Going back when I was in my 20's there was a fashion to put blue tinted bulbs in ones car as they were supposed to be better for driving. Err, no! I tried it and in towns they seemed ok, but as soon as I got out into the countryside to get back home, I could not see to make out where the grass verges were. The tarmac road and the green grass verges looked the exact same colour under the blue light and it was dangerous. I soon put normal bulbs back in!
I have a similar issue with some modern cars lamps. I am fortunate as my car was made when many cars had them but some older designed cars that were still being sold new did not, so my lights are the lovely old ones and they are really good because I like them. I once had a car with the modern lights and the numbers of other cars that would flash at me to dip my lights when they were dipped. If they did that and did not let off I would turn my lights completely off for a few seconds and then put my parking lights on as full beam would have been far too bright for them had I flashed them back. I hated the lights on that vehicle. Many modern cars are awful in this way. They call it progress?

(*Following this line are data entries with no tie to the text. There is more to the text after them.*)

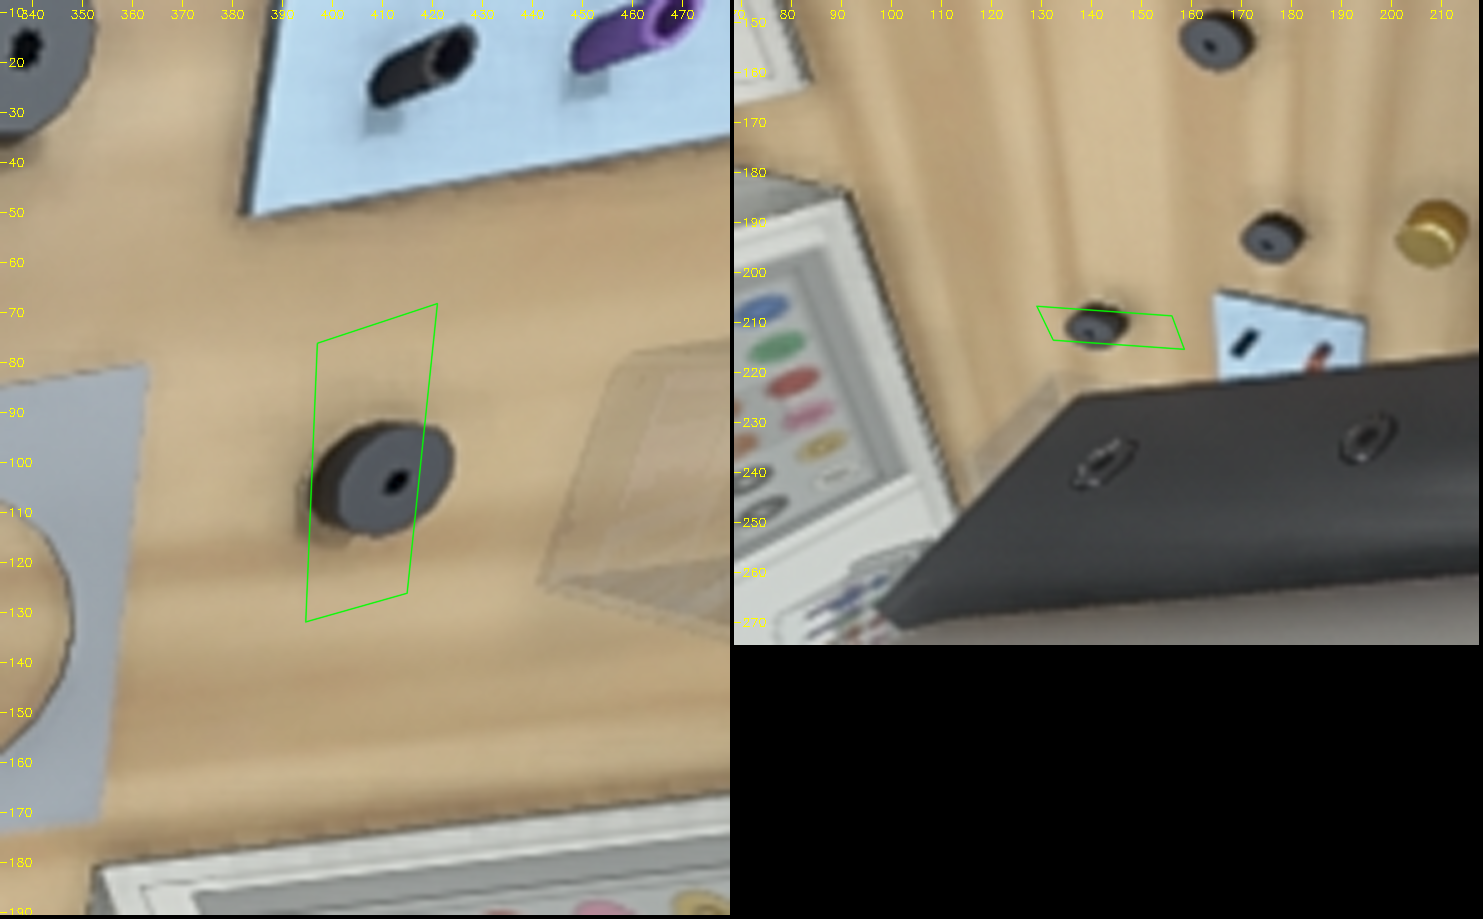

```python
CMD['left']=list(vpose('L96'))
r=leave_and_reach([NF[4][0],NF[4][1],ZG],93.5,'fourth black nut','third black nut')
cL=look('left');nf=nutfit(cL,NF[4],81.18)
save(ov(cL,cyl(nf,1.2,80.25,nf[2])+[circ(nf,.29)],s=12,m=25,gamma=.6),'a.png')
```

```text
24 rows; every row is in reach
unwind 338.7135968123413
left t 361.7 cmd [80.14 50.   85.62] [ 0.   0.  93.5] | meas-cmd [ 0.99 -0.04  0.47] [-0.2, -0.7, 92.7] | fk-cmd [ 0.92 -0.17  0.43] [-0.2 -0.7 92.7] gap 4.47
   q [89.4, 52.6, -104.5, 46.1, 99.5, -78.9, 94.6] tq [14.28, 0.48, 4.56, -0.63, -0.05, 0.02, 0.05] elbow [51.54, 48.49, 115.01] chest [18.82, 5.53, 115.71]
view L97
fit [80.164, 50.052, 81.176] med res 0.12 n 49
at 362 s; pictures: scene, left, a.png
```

Another thing I did not get on with is modern car dashboards with stupid tablet or computer like instruments. I am not against a form of computer to tell one basic things, but make it descreet so it does not draw ones attention away from driving. I had a Citroen C2 GT for a short while and it had "Knight Rider" style figures in red for the speed, and it was too destracting when driving.
I like the old instruments best. They work fine.
Another modern car design I hate is the electric handbrakes. Horeible things to use and they are costly when one has to change the brake pads.
I am soo glad my Mitsi is an older vehicle. I dread the thought of a modern car because to me it is stepping backwards away from what I want a car to be.
Apart from the false claims of them being green, electric cars do look promissing, but not so practical as I hate the idea of having to bring a smart phone with me to pay to charge them. I would never do that. Too risky for someone to hack into ones bank account. No way! A stupid idea! If I could pay by coins to recharge them it would be fine.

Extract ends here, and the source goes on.